Sur l’onde affolée, par un vent de l’ubac
Mille reflets dorés portent à la surface
Les créneaux, les remparts du château de Fayrac ;
Dérivent pour toi, Joséphine au coeur tendre
Peignent en rayons au coeur d’un méandre
Ta noble demeure, ton château des Milandes

En son corps souple, droit, majestueux
Le village grimpe en chemins tortueux.
Quand la bête respire, gonfle ses nageoires
Et trouble les mille ans du modeste lavoir,
Sur son éperon, fort, le château
Veille sur Castelnaud

Traversant serein sa nageoire dorsale
Céou jette dans rivière ses eaux froides
Se mélange, se confond et imprègne la toile
De ce paysage profond aux couleurs abyssales ;
Et mon coeur ébahi par ce charme inouï
Verse larmes de joie dans mes yeux éblouis.

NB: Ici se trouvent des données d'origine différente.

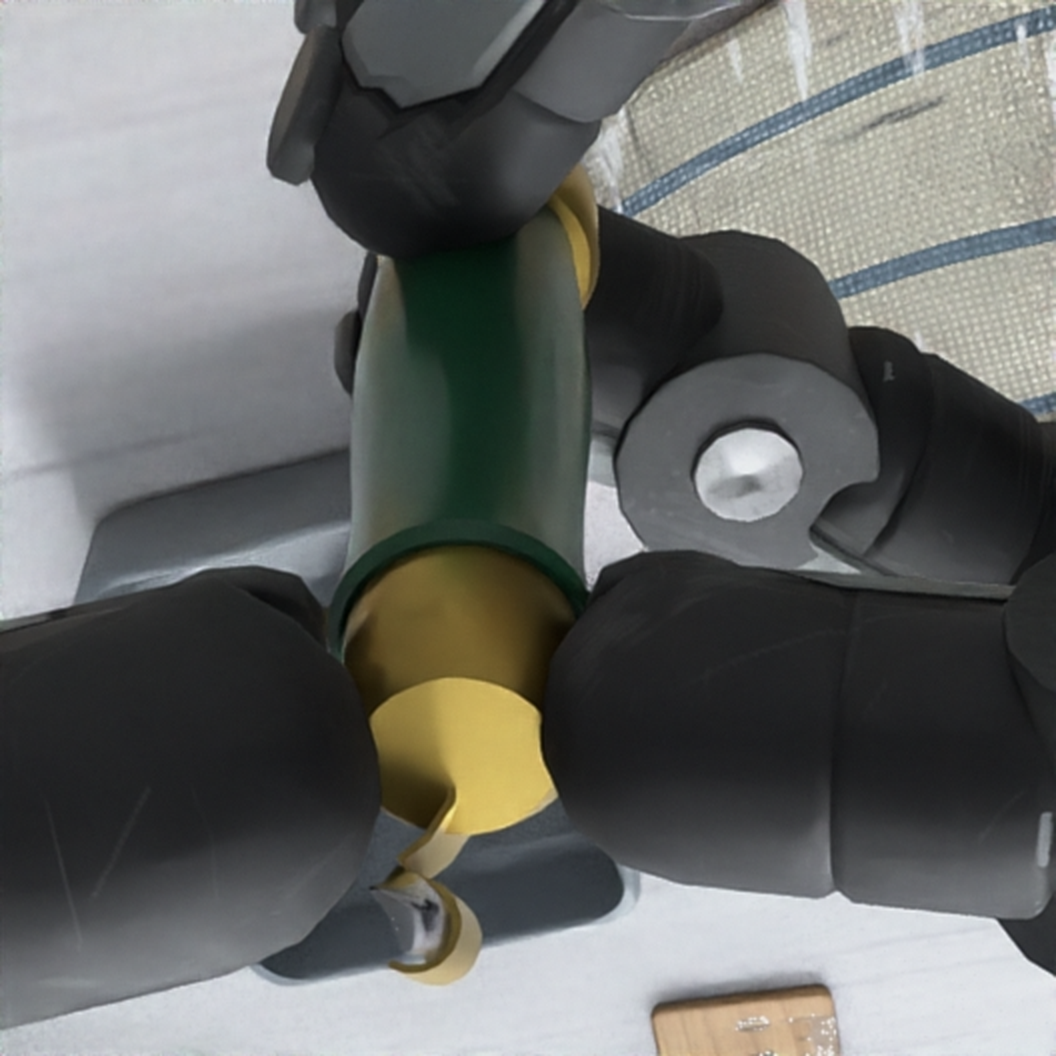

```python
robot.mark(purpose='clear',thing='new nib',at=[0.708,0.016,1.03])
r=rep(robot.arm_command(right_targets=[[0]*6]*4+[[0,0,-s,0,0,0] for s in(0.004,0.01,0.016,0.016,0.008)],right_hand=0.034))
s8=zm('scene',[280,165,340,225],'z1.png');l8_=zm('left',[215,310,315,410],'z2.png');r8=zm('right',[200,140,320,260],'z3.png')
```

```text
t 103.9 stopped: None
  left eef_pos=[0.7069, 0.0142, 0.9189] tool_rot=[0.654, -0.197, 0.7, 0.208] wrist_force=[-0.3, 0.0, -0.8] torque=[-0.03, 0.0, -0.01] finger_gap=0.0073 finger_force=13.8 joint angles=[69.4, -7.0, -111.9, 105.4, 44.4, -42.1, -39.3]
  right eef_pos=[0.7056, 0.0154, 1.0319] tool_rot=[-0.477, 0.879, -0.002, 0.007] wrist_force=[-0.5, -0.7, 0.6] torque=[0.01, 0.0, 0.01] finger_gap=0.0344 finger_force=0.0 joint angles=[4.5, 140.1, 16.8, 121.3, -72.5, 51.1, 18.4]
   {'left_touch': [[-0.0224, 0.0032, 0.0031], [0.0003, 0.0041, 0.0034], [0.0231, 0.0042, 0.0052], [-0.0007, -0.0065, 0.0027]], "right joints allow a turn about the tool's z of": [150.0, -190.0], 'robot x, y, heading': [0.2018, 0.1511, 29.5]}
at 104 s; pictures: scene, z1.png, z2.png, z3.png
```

Avec sa queue enfin, hippocampe s’emmêle
Entre hameaux, clocher, monument et stèle,
Protégeant d’écailles le bourg de la Chapelle.
Balayant sur la butte, en lui tournant le dos,
Frêle courant dans fenêtres à meneaux
L’imposante bâtisse de son château Péchaud

Comme cheval de mer aux racines s’accroche,
Tes femmes et tes hommes vivent dans ta poche ;
Comme ce noble animal au gré des courants,
Tu coules la vie, protège tes habitants.
Si tu sembles docile, prends garde à tes pastels
Comme ce cheval gracile : Castelnaud la Chapelle.